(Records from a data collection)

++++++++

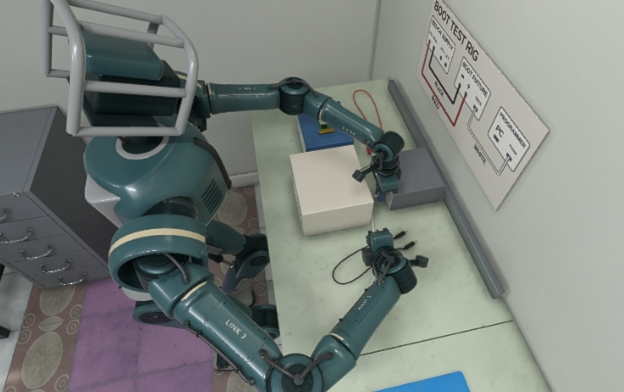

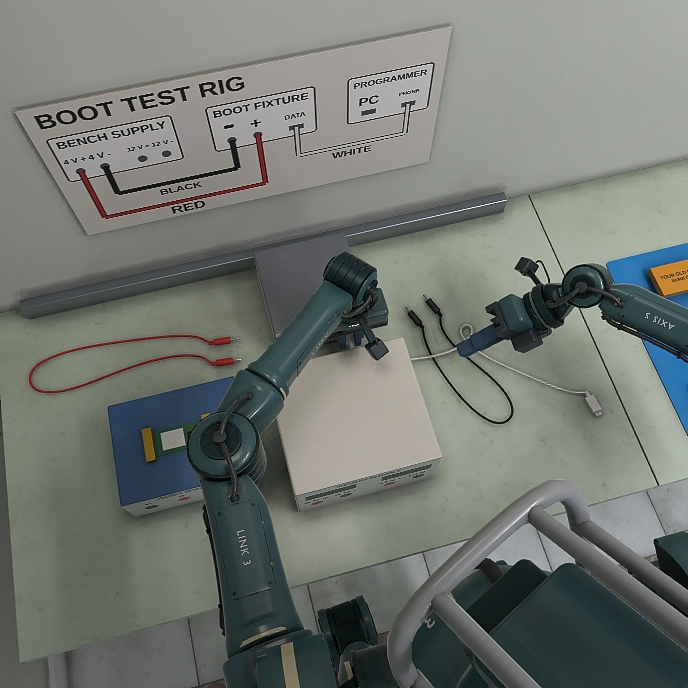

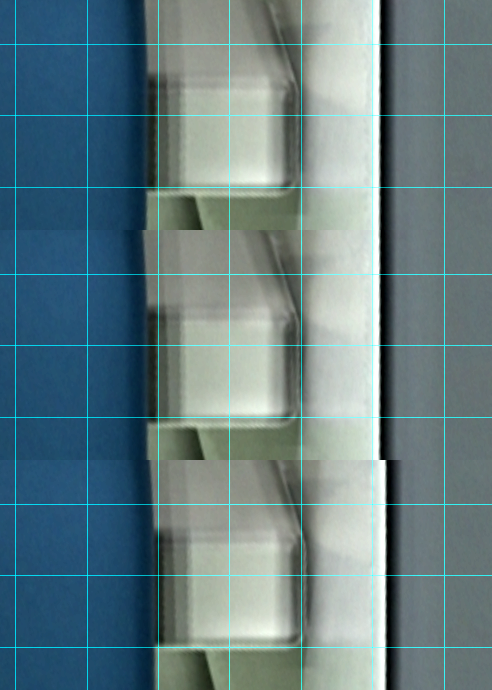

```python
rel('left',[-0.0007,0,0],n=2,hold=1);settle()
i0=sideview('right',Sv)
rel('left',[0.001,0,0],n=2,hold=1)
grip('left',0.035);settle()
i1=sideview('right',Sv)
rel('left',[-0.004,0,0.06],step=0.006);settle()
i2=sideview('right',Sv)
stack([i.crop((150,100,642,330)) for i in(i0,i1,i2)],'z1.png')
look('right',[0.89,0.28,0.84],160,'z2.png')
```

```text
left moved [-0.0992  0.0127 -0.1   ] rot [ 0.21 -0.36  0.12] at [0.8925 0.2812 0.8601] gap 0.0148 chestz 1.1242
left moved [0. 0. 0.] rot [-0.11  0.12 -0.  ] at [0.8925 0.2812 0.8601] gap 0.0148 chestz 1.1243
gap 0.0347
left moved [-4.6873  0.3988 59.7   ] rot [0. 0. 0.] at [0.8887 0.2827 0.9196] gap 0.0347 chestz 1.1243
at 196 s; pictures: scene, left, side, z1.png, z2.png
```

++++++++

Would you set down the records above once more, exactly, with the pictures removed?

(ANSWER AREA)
```python
rel('left',[-0.0007,0,0],n=2,hold=1);settle()
i0=sideview('right',Sv)
rel('left',[0.001,0,0],n=2,hold=1)
grip('left',0.035);settle()
i1=sideview('right',Sv)
rel('left',[-0.004,0,0.06],step=0.006);settle()
i2=sideview('right',Sv)
stack([i.crop((150,100,642,330)) for i in(i0,i1,i2)],'z1.png')
look('right',[0.89,0.28,0.84],160,'z2.png')
```

```text
left moved [-0.0992  0.0127 -0.1   ] rot [ 0.21 -0.36  0.12] at [0.8925 0.2812 0.8601] gap 0.0148 chestz 1.1242
left moved [0. 0. 0.] rot [-0.11  0.12 -0.  ] at [0.8925 0.2812 0.8601] gap 0.0148 chestz 1.1243
gap 0.0347
left moved [-4.6873  0.3988 59.7   ] rot [0. 0. 0.] at [0.8887 0.2827 0.9196] gap 0.0347 chestz 1.1243
at 196 s; pictures: scene, left, side, z1.png, z2.png
```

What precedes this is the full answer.